The Jews protested.  Moses made provision for divorce in the law... Indeed so but this reasoned Jesus was a concession made because of the hardness of our hearts.  Men can and do break contracts but a covenant it represents cannot be broken and thus to attempt to set aside covenant by entering into another is adultery. 
 
The disciples conclude that this standard is too high and it is better to be remain single. Jesus' reply elevates the discussion once more - this is not given to everyone only the spiritual eunuch receive such a saying.
 
Now contracts require mutual undertakings covenants don't.  Marriage depicts the covenant God made with man.  Even in remarriage the covenant remains unbroken. What if the person gets remarried - isn't he or she an adulterer?  Perhaps but even so let us not forget what Jesus said to the aforementioned adulterer "Neither do I condemn you." 
 
God is Love
 
Christianity is based on a simple premise: God is love.  Get that wrong and everything else is skewed.  It seems like our young person has been given the wrong premise about God.  The God of the Bible doesn't hate his divorcing parents. God hates the damage that divorce will do to his parents and their loved ones.
 
In life we get punished by our decisions not for them; our actions have consequences here on earth not in heaven.  God doesn't even judge us, we judge ourselves and automatically assume he does too.

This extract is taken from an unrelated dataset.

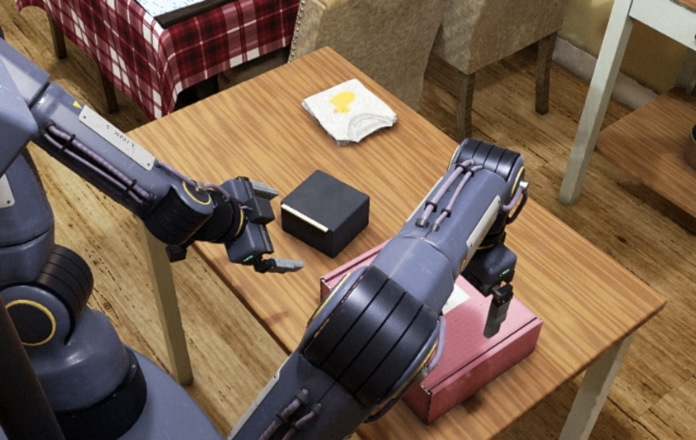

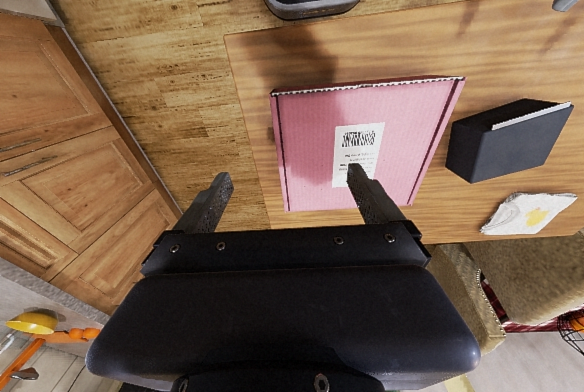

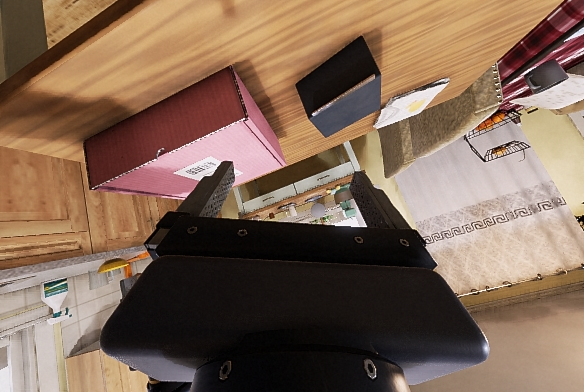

We project our guilt and shame on him and so assume he is condemning and judging us when he's not.
 
Now whilst this young person's mother and father's feelings for one another have obviously changed it is important to understand that God's feelings towards them has not.
 
So let's spell it out once more, this young person need have no fear that their parents might go to hell because they got divorced any more than he or she should harbour any hope that they'd go to heaven simply because they endured an unhappy marriage.  Heaven forbid.  Grace doesn't work like that which is just as well since that would make God a hypocrite since by his own admission he is a divorcee or at least that is how he describes himself in Isaiah 50:1.   
 

Paul Anderson-Walsh

 
Share this article:  
 
 
 
 
Stop Hurting, Start Healing
by Gaspar Anastasi
Price: $15.99
Sale! $13.99
Click HERE to order.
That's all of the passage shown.